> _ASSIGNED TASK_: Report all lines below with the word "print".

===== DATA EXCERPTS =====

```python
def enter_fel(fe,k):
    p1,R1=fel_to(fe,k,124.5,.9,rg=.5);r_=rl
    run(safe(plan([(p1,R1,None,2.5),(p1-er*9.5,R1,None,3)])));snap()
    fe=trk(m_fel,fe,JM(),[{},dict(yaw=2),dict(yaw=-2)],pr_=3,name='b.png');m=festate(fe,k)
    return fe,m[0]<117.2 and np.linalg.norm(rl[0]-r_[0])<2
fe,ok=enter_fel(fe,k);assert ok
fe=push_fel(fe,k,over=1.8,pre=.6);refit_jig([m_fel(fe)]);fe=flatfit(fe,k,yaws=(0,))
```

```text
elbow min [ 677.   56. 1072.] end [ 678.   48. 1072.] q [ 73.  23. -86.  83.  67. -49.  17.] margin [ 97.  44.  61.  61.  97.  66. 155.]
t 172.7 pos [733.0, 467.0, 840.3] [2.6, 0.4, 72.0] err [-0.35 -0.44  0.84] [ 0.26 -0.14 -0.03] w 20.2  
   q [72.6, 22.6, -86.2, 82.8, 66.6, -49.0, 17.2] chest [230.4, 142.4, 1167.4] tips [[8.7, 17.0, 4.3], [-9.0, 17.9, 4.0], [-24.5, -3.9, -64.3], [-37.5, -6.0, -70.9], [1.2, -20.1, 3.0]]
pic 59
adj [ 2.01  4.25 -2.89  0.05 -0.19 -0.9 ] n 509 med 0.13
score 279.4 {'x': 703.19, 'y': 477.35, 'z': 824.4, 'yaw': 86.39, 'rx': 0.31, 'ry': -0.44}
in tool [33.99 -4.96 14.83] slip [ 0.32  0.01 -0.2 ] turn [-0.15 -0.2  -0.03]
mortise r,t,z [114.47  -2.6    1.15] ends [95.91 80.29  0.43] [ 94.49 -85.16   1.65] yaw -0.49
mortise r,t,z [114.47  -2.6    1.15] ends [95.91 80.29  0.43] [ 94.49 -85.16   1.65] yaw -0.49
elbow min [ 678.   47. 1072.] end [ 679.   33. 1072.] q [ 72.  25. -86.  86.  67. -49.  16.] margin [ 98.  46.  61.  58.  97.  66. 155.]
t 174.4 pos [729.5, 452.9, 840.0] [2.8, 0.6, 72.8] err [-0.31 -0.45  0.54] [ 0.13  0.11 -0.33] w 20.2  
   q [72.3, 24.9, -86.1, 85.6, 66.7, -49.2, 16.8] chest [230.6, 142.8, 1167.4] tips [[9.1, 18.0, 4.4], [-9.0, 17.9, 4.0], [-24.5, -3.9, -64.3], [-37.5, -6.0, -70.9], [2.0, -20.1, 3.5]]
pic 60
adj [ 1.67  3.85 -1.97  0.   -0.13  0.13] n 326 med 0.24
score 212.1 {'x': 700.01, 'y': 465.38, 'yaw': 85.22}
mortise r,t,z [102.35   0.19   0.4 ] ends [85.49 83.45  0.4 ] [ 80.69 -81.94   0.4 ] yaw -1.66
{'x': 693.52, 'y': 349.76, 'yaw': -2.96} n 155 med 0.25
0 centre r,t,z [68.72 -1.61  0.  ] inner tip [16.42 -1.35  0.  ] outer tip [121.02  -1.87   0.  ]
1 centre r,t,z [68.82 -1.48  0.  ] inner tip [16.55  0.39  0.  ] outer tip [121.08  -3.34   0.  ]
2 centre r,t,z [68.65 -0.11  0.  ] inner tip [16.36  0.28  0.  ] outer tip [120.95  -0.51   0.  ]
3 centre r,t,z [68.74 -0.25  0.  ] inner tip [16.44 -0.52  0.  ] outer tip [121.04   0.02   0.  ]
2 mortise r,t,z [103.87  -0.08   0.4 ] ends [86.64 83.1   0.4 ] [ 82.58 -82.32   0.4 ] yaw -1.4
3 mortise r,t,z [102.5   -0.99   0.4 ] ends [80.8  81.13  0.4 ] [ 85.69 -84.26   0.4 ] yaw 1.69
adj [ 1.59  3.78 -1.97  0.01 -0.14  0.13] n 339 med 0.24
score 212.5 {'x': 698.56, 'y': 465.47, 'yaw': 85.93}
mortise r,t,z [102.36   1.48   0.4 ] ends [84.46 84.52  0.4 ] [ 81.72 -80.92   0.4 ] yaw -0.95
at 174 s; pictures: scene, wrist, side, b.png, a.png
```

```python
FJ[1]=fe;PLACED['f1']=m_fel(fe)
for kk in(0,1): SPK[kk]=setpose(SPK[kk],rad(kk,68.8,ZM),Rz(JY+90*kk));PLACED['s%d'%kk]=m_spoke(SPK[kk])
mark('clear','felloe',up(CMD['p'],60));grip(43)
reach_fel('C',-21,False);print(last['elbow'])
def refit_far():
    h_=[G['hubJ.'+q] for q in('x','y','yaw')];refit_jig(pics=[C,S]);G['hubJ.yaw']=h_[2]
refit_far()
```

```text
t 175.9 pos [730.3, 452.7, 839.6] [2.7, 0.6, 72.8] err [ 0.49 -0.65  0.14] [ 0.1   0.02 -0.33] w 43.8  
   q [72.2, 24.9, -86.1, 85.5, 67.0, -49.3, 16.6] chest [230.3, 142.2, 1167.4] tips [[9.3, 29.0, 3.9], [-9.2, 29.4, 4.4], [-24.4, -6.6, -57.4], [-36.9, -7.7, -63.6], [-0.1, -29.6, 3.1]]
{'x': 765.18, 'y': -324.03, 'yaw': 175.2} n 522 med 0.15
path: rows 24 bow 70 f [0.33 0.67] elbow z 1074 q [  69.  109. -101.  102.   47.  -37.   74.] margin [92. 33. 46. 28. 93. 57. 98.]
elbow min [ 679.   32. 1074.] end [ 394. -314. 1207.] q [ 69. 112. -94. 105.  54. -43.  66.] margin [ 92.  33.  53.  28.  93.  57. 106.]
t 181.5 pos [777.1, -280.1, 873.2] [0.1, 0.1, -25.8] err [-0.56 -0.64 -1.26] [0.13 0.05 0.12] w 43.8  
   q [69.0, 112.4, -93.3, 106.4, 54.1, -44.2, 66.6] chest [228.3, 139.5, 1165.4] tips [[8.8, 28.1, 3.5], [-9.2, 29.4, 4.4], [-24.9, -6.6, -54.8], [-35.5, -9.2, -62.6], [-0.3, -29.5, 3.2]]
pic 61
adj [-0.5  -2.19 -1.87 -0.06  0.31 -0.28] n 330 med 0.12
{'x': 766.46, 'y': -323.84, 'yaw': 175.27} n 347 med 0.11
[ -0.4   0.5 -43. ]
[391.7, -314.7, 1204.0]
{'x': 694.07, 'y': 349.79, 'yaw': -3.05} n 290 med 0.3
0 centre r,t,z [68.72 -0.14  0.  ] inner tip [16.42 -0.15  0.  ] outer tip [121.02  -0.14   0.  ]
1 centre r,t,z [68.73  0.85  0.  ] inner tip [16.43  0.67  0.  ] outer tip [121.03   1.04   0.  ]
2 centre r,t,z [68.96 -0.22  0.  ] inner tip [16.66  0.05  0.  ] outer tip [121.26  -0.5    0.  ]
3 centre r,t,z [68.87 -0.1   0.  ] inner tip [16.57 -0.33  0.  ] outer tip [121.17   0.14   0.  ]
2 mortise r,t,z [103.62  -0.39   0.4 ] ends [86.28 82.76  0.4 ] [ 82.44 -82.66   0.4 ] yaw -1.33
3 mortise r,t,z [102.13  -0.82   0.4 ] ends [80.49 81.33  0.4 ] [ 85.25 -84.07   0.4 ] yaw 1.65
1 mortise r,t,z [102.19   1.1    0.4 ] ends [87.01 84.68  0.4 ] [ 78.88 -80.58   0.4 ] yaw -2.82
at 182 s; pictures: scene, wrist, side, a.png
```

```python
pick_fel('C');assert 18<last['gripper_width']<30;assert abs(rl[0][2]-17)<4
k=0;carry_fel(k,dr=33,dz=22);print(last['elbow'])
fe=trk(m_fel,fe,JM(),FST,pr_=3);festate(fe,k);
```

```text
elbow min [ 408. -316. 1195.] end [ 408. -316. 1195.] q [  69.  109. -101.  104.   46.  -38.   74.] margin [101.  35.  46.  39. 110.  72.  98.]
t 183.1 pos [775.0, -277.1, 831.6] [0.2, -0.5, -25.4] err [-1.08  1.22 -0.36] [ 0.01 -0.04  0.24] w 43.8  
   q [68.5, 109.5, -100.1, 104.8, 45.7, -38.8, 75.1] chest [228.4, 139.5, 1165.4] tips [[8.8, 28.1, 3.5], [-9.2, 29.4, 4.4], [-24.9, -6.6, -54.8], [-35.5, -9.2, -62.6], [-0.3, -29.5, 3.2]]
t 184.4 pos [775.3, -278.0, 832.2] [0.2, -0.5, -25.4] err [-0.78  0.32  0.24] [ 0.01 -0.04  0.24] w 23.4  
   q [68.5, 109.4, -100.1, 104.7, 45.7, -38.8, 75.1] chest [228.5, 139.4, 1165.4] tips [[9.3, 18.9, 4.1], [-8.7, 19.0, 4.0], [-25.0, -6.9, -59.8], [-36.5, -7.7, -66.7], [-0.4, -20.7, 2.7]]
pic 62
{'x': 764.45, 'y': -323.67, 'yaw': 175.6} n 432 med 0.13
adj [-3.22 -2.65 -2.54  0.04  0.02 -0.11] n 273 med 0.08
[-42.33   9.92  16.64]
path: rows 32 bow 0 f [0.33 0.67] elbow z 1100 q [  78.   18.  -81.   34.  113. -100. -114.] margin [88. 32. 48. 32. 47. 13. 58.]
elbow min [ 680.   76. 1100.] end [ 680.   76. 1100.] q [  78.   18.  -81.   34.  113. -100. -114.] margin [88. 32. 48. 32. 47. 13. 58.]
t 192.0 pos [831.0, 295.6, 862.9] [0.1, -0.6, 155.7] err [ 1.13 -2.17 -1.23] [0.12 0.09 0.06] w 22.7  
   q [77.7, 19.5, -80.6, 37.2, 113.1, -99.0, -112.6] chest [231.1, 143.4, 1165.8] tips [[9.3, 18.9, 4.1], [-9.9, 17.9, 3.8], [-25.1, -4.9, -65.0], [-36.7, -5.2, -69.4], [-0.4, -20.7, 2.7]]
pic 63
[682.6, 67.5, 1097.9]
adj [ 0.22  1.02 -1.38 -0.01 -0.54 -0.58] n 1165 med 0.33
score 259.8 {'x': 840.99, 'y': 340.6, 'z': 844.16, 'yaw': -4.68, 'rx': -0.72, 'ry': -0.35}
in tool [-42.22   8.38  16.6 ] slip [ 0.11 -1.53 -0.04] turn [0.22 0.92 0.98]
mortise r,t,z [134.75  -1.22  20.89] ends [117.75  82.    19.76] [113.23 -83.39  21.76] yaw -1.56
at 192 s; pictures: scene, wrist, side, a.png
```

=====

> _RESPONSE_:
reach_fel('C',-21,False);print(last['elbow'])
k=0;carry_fel(k,dr=33,dz=22);print(last['elbow'])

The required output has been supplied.